Derek - Thanks a ton for your detailed answer. I have one follow-up question that I need clarification on.
Your post mentions that I can create a cookie to uniquely identify each occurrence. Do I need to manually remove snoozed occurrences from the reminders list at some point in the lifecycle? Or will the DisplayReminderDialogResolved method handle stand-alone and recurring events as long as I create cookies with the proper data key (as you explained above)?
Thanks again for your help Derek.
Quick update on this. Earlier in this thread I took the UpdateSnooze method from the Infragistics implementation. This method uses the snooze.ActivityKey to create the snooze cookie. For recurrences this does use RecurrenceKey_OriginalStartDate. I see the cookies created, seemingly with the appropriate data key, but the snooze never works. Snooze does work for stand-alone appointments.
Is there anything else that could be causing snooze to not work for recurrences? Maybe I need to manually remove snoozed occurrences from the reminders list at some point (not sure where)?
It was pretty painful, but I think I found the problem. It would be great if an Infragistics employee could verify, and recommend a solution to get this fix available. I've been trying to get answers using a support request, but have had no luck. I need to know if Infragistics usually makes hotfixes for things like this, or if they expect customers to rebuild and deploy themselves?
Here's what I found.

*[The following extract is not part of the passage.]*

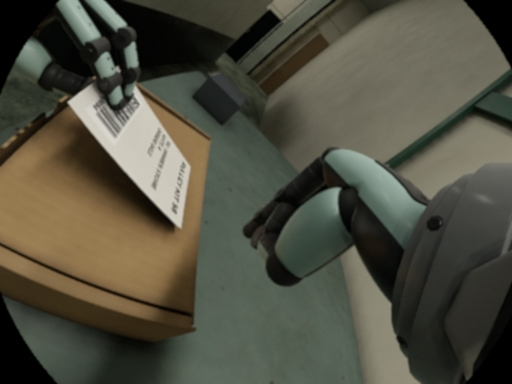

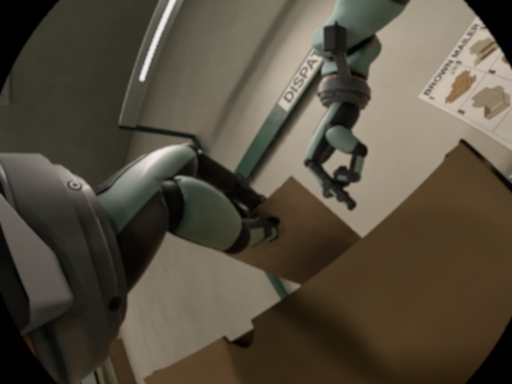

As Derek mentioned above, the UpdateSnooze method passes an activity key of the form RecurrenceKey_StartDateTime for an occurrence. This is needed to make occurrences unique. I see the cookie being created, and everything looks good. However, the occurrence snooze never sticks.
The reason seems to be in the WebScheduleInfoRenderer class. The RenderCollectionProperties method makes a call to GetSnoozeFromKey, trying to obtain the snooze for the occurrence (and stand-alone activities). The problem is that it passes the Activity's Data Key, which for an occurrence defaults to the root activity's data key (see AppointmentOccurrence constructor). This is not unique across occurrences, and it isn't used in the UpdateSnoozeContext. What I think it should do is pass this.GetExtendedDataKey(activity) to the call to GetSnoozeFromKey, which will pull out the snooze properly for both stand-alone and occurrence activities. I made that change locally and it seems to work.
Can someone from Infragistics confirm this? Can someone give me a recommended direction for getting a fix (Hotfix, instructions to build/deploy myself with the rest of the standard assemblies, etc.)?
Hi Brian,
I have logged a Development Issue regarding this behavior. If the issue is determined as a bug, it will be queued to be fixed in the next private hotfix. Until then, I would recommend you to apply your local fix until the issue has been identified as a bug and has been queued for a fix.